I picture the beauty of it every time I pass by in the tram and then I flounder and the landscape changes under my feet and I am in my way to the underground and shadows and the tram stops for a second under the pavement and every day my trip goes deeper through the layers and layers of water and sand and time. But space takes over and the eye focus first in the underlying of the grass and its charismatic formations leading me deeper and below to its interlacing of energies and water. Like a fish I swim under the concreted statues as the tram stops for a longer and wet second at Taranjanga, the place of the red kangaroo, jumping its way around the dancing shadows heart of the city, heart of us poets, seers of the shadow world.
I can feel it, I can feel it calling me. Beneath the pavement the heart beat fast and strong, bumping Akandanya superstitually into us a sense of location and belonging and redness my Mapuche heart forcing connections in me while the tram expanded stops under the pavement and I see the pounding red heart but it's not in the statue above. She is part of the concrete, too heavy an image of death, a burden dark and shallow, no roots, no love, a concreted piece standing in the middle of the city. This is not her city, I am speaking of something else, I see the shadows taking roots from Kanyanga.
If your heart flowers your eye will see it, look for it during springtime or even during winter I mean you will see the underworld coming to life. Every time you pass by Taranjanga the tram will stop and it will be there deep beneath the statue of Queen Victoria. There it is, there it is the dreaming place of the red kangaroo visions of the emerald vision the dust Taranjanga. My Mapuche heart forcing connections in me.
Speaker 2
Sergio, in previous episodes of this program we've interviewed Juan Garrido Salgado and Steve Brock, poets and translators with whom you collaborated along with Bicto Sifuentes Palacios and Jaime Luis Winumbia on the remarkable trilingual poetry anthology, Poetry of the Earth, which brings together poems in Mapudongong, the language of the Mapuche people of Chile, with versions in Spanish and English. It's an extraordinary work. What did that project mean to you personally and what was it like to be part of a team producing such a significant contribution to bringing the voices of indigenous people of the global south to the wider community?
Speaker 3 09:12
It was a period of a few years in which we worked, Juan and Steve and me, sometimes in my house, sometimes in Juan's place or Steve's place, and through the week we worked alone. But every weekend, Saturday afternoon or Sunday afternoon, we come together to discuss what we were doing. And it was quite an interesting relationship because the Mapuche poetry is probably one of the important practices that are taken within the domain of language and the struggle to be perceived and to express yourself through language. If you don't speak, you don't have representation. So it's a struggle the Mapuche people have been doing for a long, long, long, long time, more than 500 years.

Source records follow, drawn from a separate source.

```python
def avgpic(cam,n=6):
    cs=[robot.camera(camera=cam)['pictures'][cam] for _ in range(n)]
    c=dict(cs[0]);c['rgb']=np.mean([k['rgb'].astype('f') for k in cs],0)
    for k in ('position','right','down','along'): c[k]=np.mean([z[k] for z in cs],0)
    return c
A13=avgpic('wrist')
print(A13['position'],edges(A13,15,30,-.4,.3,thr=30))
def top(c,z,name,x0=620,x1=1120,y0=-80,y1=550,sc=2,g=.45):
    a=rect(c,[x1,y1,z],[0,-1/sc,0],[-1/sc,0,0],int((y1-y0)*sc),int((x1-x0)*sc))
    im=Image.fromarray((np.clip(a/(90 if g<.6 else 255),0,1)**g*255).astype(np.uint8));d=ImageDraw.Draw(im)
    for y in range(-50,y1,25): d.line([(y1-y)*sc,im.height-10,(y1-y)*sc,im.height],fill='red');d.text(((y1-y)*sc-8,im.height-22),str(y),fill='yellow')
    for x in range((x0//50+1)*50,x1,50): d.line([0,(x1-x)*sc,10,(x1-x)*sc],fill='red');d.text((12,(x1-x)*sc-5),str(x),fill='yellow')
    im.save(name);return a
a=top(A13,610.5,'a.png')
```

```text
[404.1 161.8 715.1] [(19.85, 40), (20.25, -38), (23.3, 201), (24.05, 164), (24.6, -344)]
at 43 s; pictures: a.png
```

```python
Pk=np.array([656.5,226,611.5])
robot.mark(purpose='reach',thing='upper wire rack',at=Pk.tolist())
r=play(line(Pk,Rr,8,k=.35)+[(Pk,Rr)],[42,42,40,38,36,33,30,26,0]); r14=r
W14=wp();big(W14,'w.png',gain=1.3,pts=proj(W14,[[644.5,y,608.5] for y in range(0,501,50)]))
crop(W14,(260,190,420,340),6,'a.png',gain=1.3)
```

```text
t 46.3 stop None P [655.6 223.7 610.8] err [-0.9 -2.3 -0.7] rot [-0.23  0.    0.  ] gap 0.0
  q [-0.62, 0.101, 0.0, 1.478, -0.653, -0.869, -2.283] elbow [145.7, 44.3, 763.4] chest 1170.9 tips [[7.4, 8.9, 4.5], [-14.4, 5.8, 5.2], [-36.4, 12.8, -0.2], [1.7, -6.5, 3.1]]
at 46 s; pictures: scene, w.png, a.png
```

And it's a critical point at this moment in Chile, which is also this lack of spacing, this lack of the capacity to produce a space within yourself because you don't want it. Why? I'm white, so I don't need it. Why? Oh, well, I'm a Chilean, so I don't need it. And this is nonsense because the expansion of intelligence takes place only if you give space to the other person, which brings the novelty. So we think of ourselves as modern people, but in fact, we don't want to be modern. We are very traditional in the worst sense of the word. We don't want to change. And this is the problem. So this task of translating was quite an important one because these poets, the seven poets we included in the in the antelope are Mapuche, of Mapuche background.
But some of them are relearning Mapuche language. So for them was also an exercise of translation. And for us as well. For us to translate from the Spanish version, which was the main version, they all wrote in Spanish. Only one of them, I think, was completely bilingual. All the others were relearning the language. And we were translating from Spanish to English and the poets themselves translating from Spanish to Mapudungun. So it was an exercise where you have to consider all these things that are moving around. This is a poetry. It's a language that is moving around. It's not settled. And we don't need to be settled because settling something means to froze.
It's what Gilles Deleuze called referring to cinema. The image that is like a fossil, see, it's crystallized. It doesn't change anymore. And on the other side, Deleuze also proposed an image that was processed in movement all the time. So the time image. If you would like, I would call all this process of translating somehow a way of placing yourself within in a movement from the top of the layer down, see. So you know the earth you are stepping on and you go deeper to the heart or the foundation of your language. Not the syntaxes that follows the subject and the verb and the action and then the complements and so on. Not the horizontal movement, but the vertical movement, going down so you know what is your foundation.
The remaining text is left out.